Despite the fact that he was never convicted of a crime, Leavitt said that Abrego Garcia “is, was, and always has been, an illegal criminal, an MS-13 gang member, and a designated foreign terrorist.”

Last year, Pool was one of several rightwing media personalities found to have been taking money from Russian state media employees to push rightwing propaganda and disinformation to American audiences, according to the Department of Justice. Pool claims he didn’t know the money was coming from the Russian government.

In 2023, Pool said that Hurricane Hilary was God’s punishment for drag queens, saying that the hurricane hit several months after the Los Angeles Dodgers honored the Sisters of Perpetual Indulgence.

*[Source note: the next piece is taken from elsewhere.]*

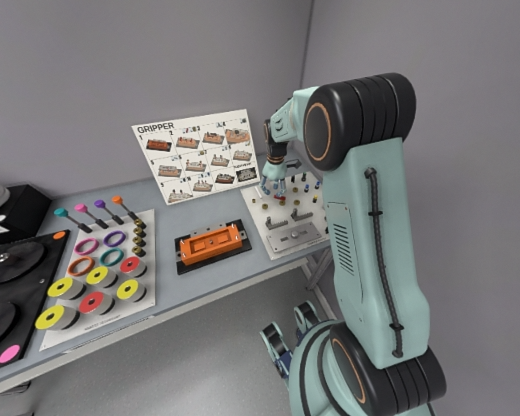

“If someone came to me and said that they believe this is the, uh, this is God’s wrath, I’m gonna be like, ‘Well look, coincidences can happen – I’m fairly agnostic, I do believe in God,” he said. “I just gotta tell you, ya know, a month-and-a-half or two months after they do this drag nun thing, a city that never gets hit by hurricanes, gets hit by an earthquake and a hurricane! And I’m kinda just like, ooooohhhhh!”

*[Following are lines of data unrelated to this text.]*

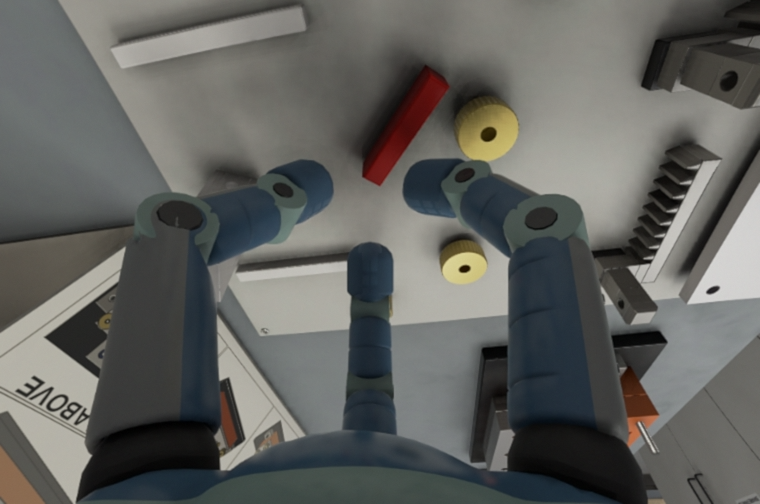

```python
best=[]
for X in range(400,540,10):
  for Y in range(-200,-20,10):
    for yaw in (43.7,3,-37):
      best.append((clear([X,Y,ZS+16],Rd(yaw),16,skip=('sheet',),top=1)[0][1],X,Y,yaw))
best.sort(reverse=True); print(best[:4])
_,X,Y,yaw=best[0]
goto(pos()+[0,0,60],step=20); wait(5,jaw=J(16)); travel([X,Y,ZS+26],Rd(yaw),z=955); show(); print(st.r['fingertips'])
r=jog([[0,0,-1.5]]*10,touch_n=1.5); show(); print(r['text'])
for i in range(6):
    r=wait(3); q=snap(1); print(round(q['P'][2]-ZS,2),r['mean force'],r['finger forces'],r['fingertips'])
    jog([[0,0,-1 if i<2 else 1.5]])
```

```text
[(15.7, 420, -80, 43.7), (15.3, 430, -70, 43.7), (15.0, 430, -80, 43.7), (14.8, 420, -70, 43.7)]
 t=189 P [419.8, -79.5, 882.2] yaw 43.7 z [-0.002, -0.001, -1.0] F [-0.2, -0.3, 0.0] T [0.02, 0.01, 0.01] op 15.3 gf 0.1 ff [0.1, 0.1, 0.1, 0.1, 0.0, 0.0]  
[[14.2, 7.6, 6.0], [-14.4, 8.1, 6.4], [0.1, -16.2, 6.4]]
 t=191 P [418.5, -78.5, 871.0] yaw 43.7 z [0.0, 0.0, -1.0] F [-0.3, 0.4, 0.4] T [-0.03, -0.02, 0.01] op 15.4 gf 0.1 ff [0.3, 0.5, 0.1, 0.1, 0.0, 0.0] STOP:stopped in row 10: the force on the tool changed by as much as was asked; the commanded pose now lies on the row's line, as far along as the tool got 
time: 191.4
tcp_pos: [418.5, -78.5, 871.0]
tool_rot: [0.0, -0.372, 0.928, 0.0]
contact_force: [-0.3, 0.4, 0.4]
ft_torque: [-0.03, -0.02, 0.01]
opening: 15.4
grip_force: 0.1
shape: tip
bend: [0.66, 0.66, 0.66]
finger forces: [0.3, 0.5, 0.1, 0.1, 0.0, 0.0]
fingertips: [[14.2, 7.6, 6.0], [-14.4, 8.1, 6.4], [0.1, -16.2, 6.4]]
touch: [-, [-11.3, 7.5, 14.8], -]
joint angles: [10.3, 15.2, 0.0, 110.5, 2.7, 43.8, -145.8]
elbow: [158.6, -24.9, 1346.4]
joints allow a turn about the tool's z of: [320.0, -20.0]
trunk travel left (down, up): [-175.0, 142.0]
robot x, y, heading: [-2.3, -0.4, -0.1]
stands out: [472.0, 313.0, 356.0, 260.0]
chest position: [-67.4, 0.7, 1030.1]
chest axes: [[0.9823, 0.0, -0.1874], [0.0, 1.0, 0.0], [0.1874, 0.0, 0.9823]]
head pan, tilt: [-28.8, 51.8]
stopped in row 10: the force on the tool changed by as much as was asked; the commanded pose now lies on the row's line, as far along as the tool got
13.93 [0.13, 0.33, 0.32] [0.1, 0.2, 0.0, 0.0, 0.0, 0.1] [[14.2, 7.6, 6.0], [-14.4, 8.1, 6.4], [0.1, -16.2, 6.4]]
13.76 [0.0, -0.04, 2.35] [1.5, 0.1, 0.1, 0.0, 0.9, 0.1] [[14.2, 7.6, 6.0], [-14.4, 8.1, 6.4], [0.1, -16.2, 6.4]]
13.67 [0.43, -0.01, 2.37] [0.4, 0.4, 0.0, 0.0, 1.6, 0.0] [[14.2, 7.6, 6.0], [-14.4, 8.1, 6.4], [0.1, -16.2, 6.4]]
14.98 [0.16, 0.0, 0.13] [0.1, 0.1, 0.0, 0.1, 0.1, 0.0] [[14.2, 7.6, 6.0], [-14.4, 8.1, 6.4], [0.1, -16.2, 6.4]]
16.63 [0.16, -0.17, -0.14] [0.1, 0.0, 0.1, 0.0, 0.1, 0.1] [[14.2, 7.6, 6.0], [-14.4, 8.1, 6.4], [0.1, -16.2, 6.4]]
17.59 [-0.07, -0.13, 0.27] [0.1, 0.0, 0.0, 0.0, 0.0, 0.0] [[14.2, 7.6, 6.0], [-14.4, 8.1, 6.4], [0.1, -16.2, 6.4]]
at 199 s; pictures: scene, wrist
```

Tim Pool says L.A. deserves to be flooded for supporting drag queens, suggests the recent storms are actually God punishing people. pic.twitter.com/OmDm9TAYZ1

— PimToolNews (@PimToolNews) August 22, 2023

The previous year, he blamed Club Q in Colorado Springs for being the victim of a mass shooting. A shooter opened fire on the club in November 2022, killing five people and injuring dozens.

Pool accused Club Q of holding a “groomer event” on the night of the shooting, writing, “We shouldn’t tolerate pedophiles grooming kids. Club Q had a grooming event. How do we prevent the violence and stop the grooming?”

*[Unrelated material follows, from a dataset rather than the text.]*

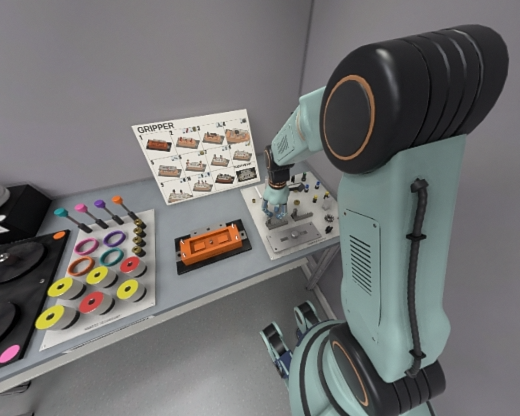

Abrego Garcia, who was born in El Salvador and has lived in Maryland for 13 years, was arrested in 2019 for loitering outside a Home Depot — his lawyers said that he was looking for day labor work — and police officers accused him of being a gang member because he wore a Chicago Bulls hat, which is sometimes associated with MS-13.

He denied that he was an MS-13 member, but the immigration judge did note that she believed that a “gang field interview sheet” provided enough evidence that he was at some point a member of MS-13, and an appellate judge agreed. He wasn’t convicted of a crime, and the judge barred immigration officials from sending Abrego Garcia back to El Salvador, saying that he had a “well-founded fear of future persecution” from gangs. He was released and got a work permit.

Earlier this year, he was arrested by Immigration and Customs Enforcement (ICE) officers when he and his child were coming home from a worksite. His wife was called and given 10 minutes to pick up their child, or else the kid would be turned over to protective services. The wife said that Abrego Garcia was on the curb in handcuffs when she arrived and that the officers said his “immigration status had changed.”

“They asked me if I wanted to say goodbye to Kilmar,” she wrote in a declaration to the court. “Kilmar was crying and I told him he would come back home because he hadn’t done anything wrong.”